Une relecture critique des recherches récentes
Je vais vous présenter un article qui a été publié dans la revue française de sociologie en avril 2002. Il s’agit d’une réflexion qui a été rédigé par François-Xavier Merrien qui est professeur à la faculté des sciences sociales et politiques de Lausanne en Suisse. Cet article retrace brièvement la chronologie historique des recherches sur le thème des états-providence puis, l’auteur nous propose une analyse critique sur trois débats majeurs de la recherche de la dernière décennie : celui qui porte sur la classification des états-providence en différents modèles, celui de l’économie politique internationale des états-providence, et enfin celui concernant les politiques des états-providence. Pour me permettre d’approfondir quelques points assez peu développés par Merrien, je m’appuierai sur l’ouvrage de Gosta Esping-Andersen qui s’intitule « Les trois mondes de l’état-providence ». Mon objectif principal ne sera pas de vous présenter de manière vraiment exhaustive ces trois débats.

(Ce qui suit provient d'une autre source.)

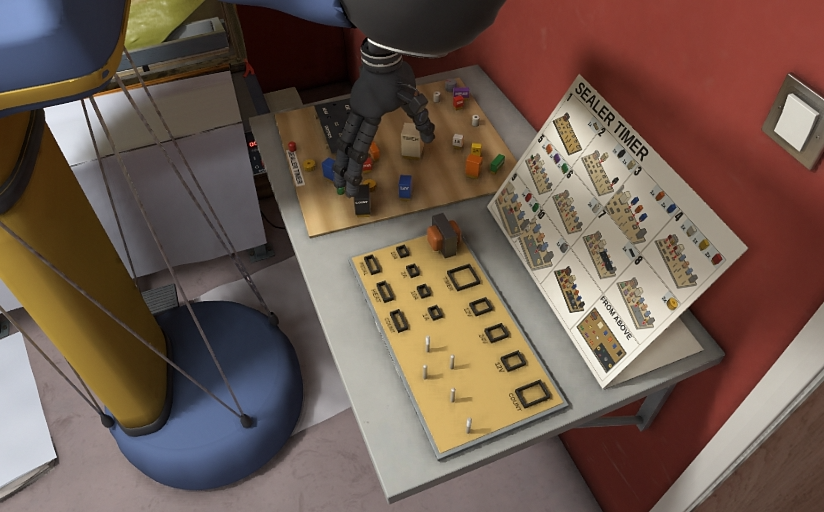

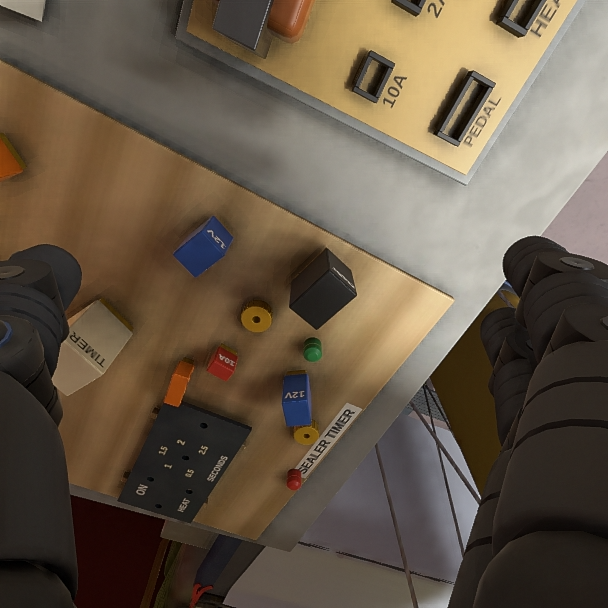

Ce sera plutôt de définir et de cerner l’objet de recherche de Gosta Esping-Andersen et dénoncer un certain nombre de critiques qui ont montré les limites de sa typologie. Nous verrons également qu’elles ont parfois contribué à faire avancer la connaissance sur les états-providence.
Je commencerai par évoquer succinctement la problématique centrale qui a permis de faire avancer la connaissance dans ce champ de savoir des états-providence. Je développerai ensuite plus longuement l’approche d’Esping-Andersen. Je vous dresserai les limites de cette typologie et les perspectives des nouveaux champs de recherche de la sociologie des états-providence. Je terminerai par une courte présentation des deux autres débats. La finalité de mon travail sera de me nourrir de la réflexion de Merrien pour me fournir quelques pistes pouvant m’aider à élaborer l’objet de ma future recherche en éducation.
C’est autour de la problématique centrale de la recherche des déterminants de l’émergence et de l’expansion relative des états-providence (Flora, 1986) qu’une théorie dominante a vu le jour. Celle-ci a permis de dépasser les approches essentiellement fonctionnalistes des années soixante-dix. Cette théorie visait à démontrer que le niveau de la mobilisation ouvrière et l’accès au pouvoir des partis politiques de gauche (social-démocratie) constituent le déterminant principal de la taille et du caractère plus ou moins distributif des états- providence. Mais c’est avec les recherches d’Esping-Andersen dans l’ouvrage « The three worlds of welfare capitalism » qu’une hypothèse de plusieurs modèles d’états-providence émerge. Il s’inscrit son analyse à la fois dans la tradition de son époque mais en relativisant la thèse à laquelle son nom est attaché en précisant que la forte mobilisation du mouvement ouvrier et socialiste est un facteur déterminant, mais seulement en dernière instance et qu’il ne peut pas à lui seul rendre compte du processus de transformation du capitalisme. Il produit également des réflexions nouvelles avec un renversement de paradigme car il déplore que la plupart des recherches visent à expliquer l’Etat-providence sous l’angle des dépenses sociales et propose de déplacer l’attention vers l’analyse de contenu des états-providence : des programmes ciblés ou universels, les conditions d’éligibilité, les qualités du bénéfice et des services et la manière dont l’emploi et la vie au travail sont intégrés dans l’extension des droits civiques.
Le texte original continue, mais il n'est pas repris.